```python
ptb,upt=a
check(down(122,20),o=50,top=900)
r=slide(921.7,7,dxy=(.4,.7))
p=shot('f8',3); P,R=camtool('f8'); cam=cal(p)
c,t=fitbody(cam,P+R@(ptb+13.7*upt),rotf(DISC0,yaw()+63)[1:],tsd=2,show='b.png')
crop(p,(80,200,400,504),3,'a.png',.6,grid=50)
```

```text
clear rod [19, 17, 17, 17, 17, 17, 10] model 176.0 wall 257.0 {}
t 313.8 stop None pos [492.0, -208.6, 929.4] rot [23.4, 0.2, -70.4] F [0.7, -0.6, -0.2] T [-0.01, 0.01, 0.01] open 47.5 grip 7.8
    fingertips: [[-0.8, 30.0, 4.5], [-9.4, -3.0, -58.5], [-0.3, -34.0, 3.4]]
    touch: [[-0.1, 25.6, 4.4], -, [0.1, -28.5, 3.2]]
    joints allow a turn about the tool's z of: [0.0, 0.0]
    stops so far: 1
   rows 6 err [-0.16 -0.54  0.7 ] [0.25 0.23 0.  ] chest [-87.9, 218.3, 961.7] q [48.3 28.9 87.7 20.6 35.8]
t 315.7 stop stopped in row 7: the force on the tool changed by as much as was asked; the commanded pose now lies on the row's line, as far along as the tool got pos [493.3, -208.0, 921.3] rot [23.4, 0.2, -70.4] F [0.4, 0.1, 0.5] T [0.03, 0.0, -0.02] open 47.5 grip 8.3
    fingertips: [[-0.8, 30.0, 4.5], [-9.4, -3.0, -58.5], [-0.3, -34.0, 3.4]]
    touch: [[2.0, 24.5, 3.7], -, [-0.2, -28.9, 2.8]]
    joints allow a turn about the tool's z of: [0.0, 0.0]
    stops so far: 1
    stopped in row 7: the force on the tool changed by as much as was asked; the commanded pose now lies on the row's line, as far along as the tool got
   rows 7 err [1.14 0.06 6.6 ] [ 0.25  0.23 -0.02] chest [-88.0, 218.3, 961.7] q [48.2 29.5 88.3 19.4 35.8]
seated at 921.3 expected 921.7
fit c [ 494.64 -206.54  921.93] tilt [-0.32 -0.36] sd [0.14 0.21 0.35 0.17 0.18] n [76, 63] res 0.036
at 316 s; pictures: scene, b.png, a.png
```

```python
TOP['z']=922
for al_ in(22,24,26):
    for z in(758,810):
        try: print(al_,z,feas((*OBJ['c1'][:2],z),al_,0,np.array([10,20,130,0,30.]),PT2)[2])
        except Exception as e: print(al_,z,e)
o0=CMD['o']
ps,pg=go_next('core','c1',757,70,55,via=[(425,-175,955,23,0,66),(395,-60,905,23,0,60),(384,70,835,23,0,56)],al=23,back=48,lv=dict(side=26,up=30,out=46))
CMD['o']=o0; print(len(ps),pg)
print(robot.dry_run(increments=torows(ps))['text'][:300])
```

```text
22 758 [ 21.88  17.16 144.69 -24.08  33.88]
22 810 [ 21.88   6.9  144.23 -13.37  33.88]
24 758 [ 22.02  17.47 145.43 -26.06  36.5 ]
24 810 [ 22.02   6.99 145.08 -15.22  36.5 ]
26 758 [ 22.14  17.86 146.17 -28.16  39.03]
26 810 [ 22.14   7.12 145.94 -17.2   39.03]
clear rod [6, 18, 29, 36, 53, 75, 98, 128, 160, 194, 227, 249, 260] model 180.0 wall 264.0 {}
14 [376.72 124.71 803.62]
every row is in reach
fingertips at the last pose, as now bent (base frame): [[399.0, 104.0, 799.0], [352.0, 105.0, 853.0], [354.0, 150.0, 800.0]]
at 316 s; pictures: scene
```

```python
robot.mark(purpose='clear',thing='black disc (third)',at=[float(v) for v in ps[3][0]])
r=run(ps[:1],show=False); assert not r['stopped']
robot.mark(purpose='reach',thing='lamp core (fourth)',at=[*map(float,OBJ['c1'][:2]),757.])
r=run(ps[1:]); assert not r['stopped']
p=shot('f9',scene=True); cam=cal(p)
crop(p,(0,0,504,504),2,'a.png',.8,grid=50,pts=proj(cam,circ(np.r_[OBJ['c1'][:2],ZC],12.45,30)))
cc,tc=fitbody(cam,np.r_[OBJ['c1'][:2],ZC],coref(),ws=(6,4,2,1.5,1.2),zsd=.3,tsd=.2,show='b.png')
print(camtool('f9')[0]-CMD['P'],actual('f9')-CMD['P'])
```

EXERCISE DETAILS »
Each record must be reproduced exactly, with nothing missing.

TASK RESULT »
```python
ptb,upt=a
check(down(122,20),o=50,top=900)
r=slide(921.7,7,dxy=(.4,.7))
p=shot('f8',3); P,R=camtool('f8'); cam=cal(p)
c,t=fitbody(cam,P+R@(ptb+13.7*upt),rotf(DISC0,yaw()+63)[1:],tsd=2,show='b.png')
crop(p,(80,200,400,504),3,'a.png',.6,grid=50)
```

```text
clear rod [19, 17, 17, 17, 17, 17, 10] model 176.0 wall 257.0 {}
t 313.8 stop None pos [492.0, -208.6, 929.4] rot [23.4, 0.2, -70.4] F [0.7, -0.6, -0.2] T [-0.01, 0.01, 0.01] open 47.5 grip 7.8
    fingertips: [[-0.8, 30.0, 4.5], [-9.4, -3.0, -58.5], [-0.3, -34.0, 3.4]]
    touch: [[-0.1, 25.6, 4.4], -, [0.1, -28.5, 3.2]]
    joints allow a turn about the tool's z of: [0.0, 0.0]
    stops so far: 1
   rows 6 err [-0.16 -0.54  0.7 ] [0.25 0.23 0.  ] chest [-87.9, 218.3, 961.7] q [48.3 28.9 87.7 20.6 35.8]
t 315.7 stop stopped in row 7: the force on the tool changed by as much as was asked; the commanded pose now lies on the row's line, as far along as the tool got pos [493.3, -208.0, 921.3] rot [23.4, 0.2, -70.4] F [0.4, 0.1, 0.5] T [0.03, 0.0, -0.02] open 47.5 grip 8.3
    fingertips: [[-0.8, 30.0, 4.5], [-9.4, -3.0, -58.5], [-0.3, -34.0, 3.4]]
    touch: [[2.0, 24.5, 3.7], -, [-0.2, -28.9, 2.8]]
    joints allow a turn about the tool's z of: [0.0, 0.0]
    stops so far: 1
    stopped in row 7: the force on the tool changed by as much as was asked; the commanded pose now lies on the row's line, as far along as the tool got
   rows 7 err [1.14 0.06 6.6 ] [ 0.25  0.23 -0.02] chest [-88.0, 218.3, 961.7] q [48.2 29.5 88.3 19.4 35.8]
seated at 921.3 expected 921.7
fit c [ 494.64 -206.54  921.93] tilt [-0.32 -0.36] sd [0.14 0.21 0.35 0.17 0.18] n [76, 63] res 0.036
at 316 s; pictures: scene, b.png, a.png
```

```python
TOP['z']=922
for al_ in(22,24,26):
    for z in(758,810):
        try: print(al_,z,feas((*OBJ['c1'][:2],z),al_,0,np.array([10,20,130,0,30.]),PT2)[2])
        except Exception as e: print(al_,z,e)
o0=CMD['o']
ps,pg=go_next('core','c1',757,70,55,via=[(425,-175,955,23,0,66),(395,-60,905,23,0,60),(384,70,835,23,0,56)],al=23,back=48,lv=dict(side=26,up=30,out=46))
CMD['o']=o0; print(len(ps),pg)
print(robot.dry_run(increments=torows(ps))['text'][:300])
```

```text
22 758 [ 21.88  17.16 144.69 -24.08  33.88]
22 810 [ 21.88   6.9  144.23 -13.37  33.88]
24 758 [ 22.02  17.47 145.43 -26.06  36.5 ]
24 810 [ 22.02   6.99 145.08 -15.22  36.5 ]
26 758 [ 22.14  17.86 146.17 -28.16  39.03]
26 810 [ 22.14   7.12 145.94 -17.2   39.03]
clear rod [6, 18, 29, 36, 53, 75, 98, 128, 160, 194, 227, 249, 260] model 180.0 wall 264.0 {}
14 [376.72 124.71 803.62]
every row is in reach
fingertips at the last pose, as now bent (base frame): [[399.0, 104.0, 799.0], [352.0, 105.0, 853.0], [354.0, 150.0, 800.0]]
at 316 s; pictures: scene
```

```python
robot.mark(purpose='clear',thing='black disc (third)',at=[float(v) for v in ps[3][0]])
r=run(ps[:1],show=False); assert not r['stopped']
robot.mark(purpose='reach',thing='lamp core (fourth)',at=[*map(float,OBJ['c1'][:2]),757.])
r=run(ps[1:]); assert not r['stopped']
p=shot('f9',scene=True); cam=cal(p)
crop(p,(0,0,504,504),2,'a.png',.8,grid=50,pts=proj(cam,circ(np.r_[OBJ['c1'][:2],ZC],12.45,30)))
cc,tc=fitbody(cam,np.r_[OBJ['c1'][:2],ZC],coref(),ws=(6,4,2,1.5,1.2),zsd=.3,tsd=.2,show='b.png')
print(camtool('f9')[0]-CMD['P'],actual('f9')-CMD['P'])
```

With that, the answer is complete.